Arnold DePass - De postbode die een jazzrakkertje was
Het orkest van trompettist Edgar Lawrence 'Dooky' Chase was tussen 1944 en 1949 de eerste bigband in New Orleans die de nieuwe geluiden uit New York oppikte en de stad liet kennismaken met bebop.
tekst: Eddy Determeyer, november 2024
foto's: Hogan Jazz Archive, Francis Wolff e.a.
Zijn arrangeur John 'Picky' Brunious was zeer gecharmeerd van de progressieve stukken die Tadd Dameron, Jerry Valentine, Budd Johnson en John Malachi voor het grote orkest van crooner Billy Eckstine hadden vervaardigd. Waarmee die bigband van Dooky Chase de eerste was die bebopstukken op de lessenaars had liggen. (Tenminste, wanneer we de Harlem Express van Jimmie Lunceford even buiten beschouwen laten. Daar had Dameron al rond 1942 boppige stukken voor geschreven, onder meer een arrangement van 'Fine And Dandy' – dat nimmer op de plaat terechtkwam.)

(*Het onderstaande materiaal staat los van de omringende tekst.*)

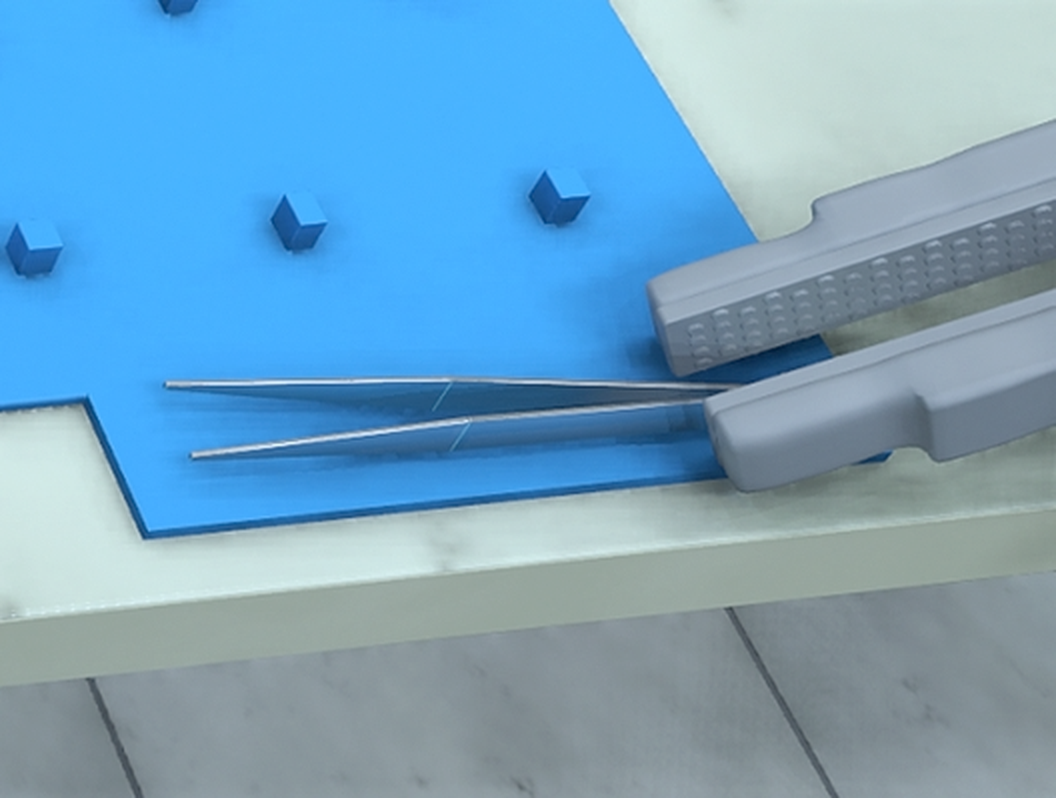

Al op de Joseph Craig lagere school hadden Chase en een aantal vrienden, onder wie trombonist Benny Powell, trompettist Arnold DePass en drummer Vernel Fournier, een bandje opgericht dat in de wijken optrad. En in 1944 haalde het orkest voor het eerst de kolommen van de 'Louisiana Weekly'. De scholieren hadden al snel de naam zeer zelfverzekerd te zijn, om niet te zeggen arrogant. De gastjes waren bloedserieus. Acht uur per dag repeteren was, zeker in de weekends, niet ongebruikelijk. Hun doel was het orkest van trompettist Sidney Desvigne, dat midden jaren veertig als de best bigband van de stad gold, van de troon te stoten.

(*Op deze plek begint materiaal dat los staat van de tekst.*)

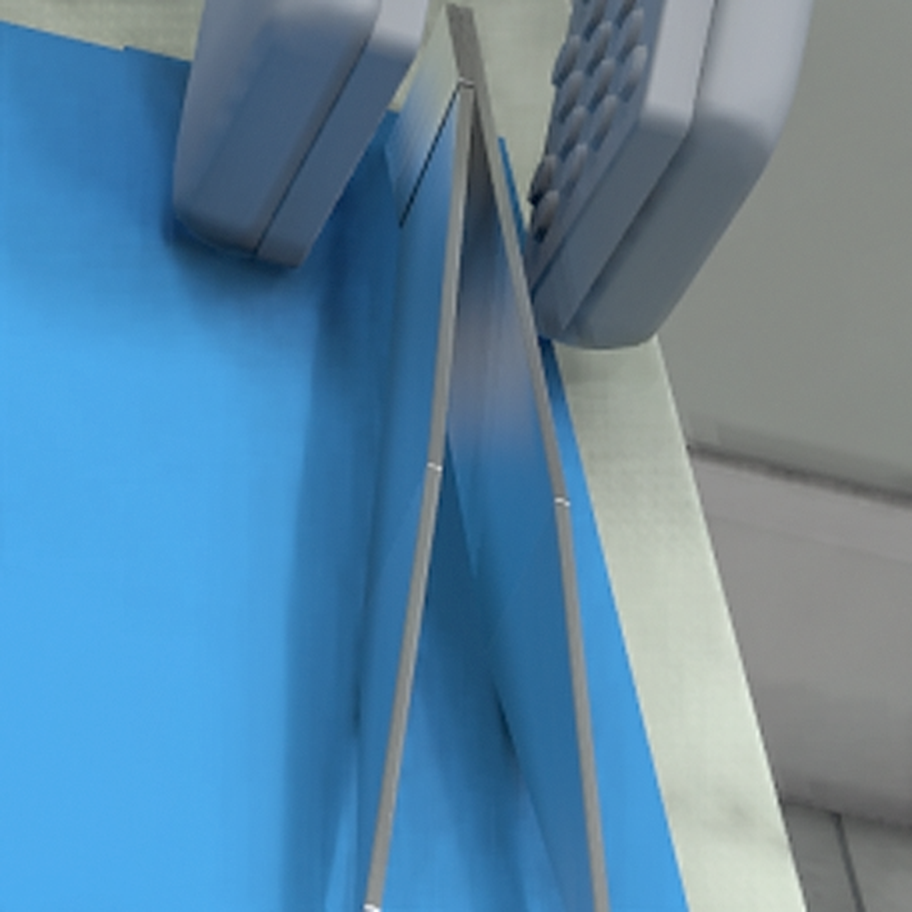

Brunious kneedde het zootje ongeregeld tot een puik jazzorkest en zo was de Dooky Chase band in augustus 1945 tot de tanden gewapend toen hij het voorprogramma verzorgde voor de show 'Hepsations of 1945', in het plaatselijke Coliseum. De Coliseum Arena was een bokszaal waar de meest prominente orkesten optraden die New Orleans op hun tournees aandeden. 'Hepsations' was opgebouwd rond het razend populaire dansduo The Nicholas Brothers en het orkest van dienst stond onder leiding van trompettist Dizzy Gilespie. Het verhaal wil dat die laatste bij de aanvang van het voorprogramma in paniek zijn kleedkamer uit kwam renen, in de veronderstelling dat zijn orkest zonder hem was begonnen.
Arnold Raymond 'Sweets' DePass, lid van de trompetsectie, was op dat moment vijftien. Opmerkelijk genoeg werd het jeugdorkest actief gepromoot door de katholieke kerk - zoals dat instituut in de negentiende eeuw brassbands had gefaciliteerd en dansavonden had georganiseerd. De kerk "speelde een belangrijke rol bij de ontwikkeling van onze band," herinnerde DePass zich, "omdat we schnabbels voor de kerk speelden. Niet in de kerken zelf, maar die hadden zaaltjes, weetjewel, waarvoor ze orkesten inhuurden. Wij speelden voor zowat alle kerken. Ze hadden van die activiteiten in de weekends, met Desvigne op de vrijdag, Herbert Leary de avond erop en ons orkest op zondag. In een en dezelfde zaal. Om te beginnen waren de meeste muzikanten die ik kende katholiek. Zoals in Dooky's band, eens kijken, daar was zo'n beetje iedereen katholiek. De kerk keek dus niet op ons neer, die moedigde ons min of meer aan."
Enthousiast onthaal
Arnold was de zoon van drummer Arnold DePass sr. (circa 1900 - circa 1945). Vóór de eerste wereldoorlog was die al actief geweest in bandjes in de wijk Storyville. Later werkte hij met onder anderen Jack Carey, Chris Kelly, Buddy Petit en Kid Rena en in 1927 richtte hij het Olympia Orchestra op, dat hij vijf jaar zou leiden.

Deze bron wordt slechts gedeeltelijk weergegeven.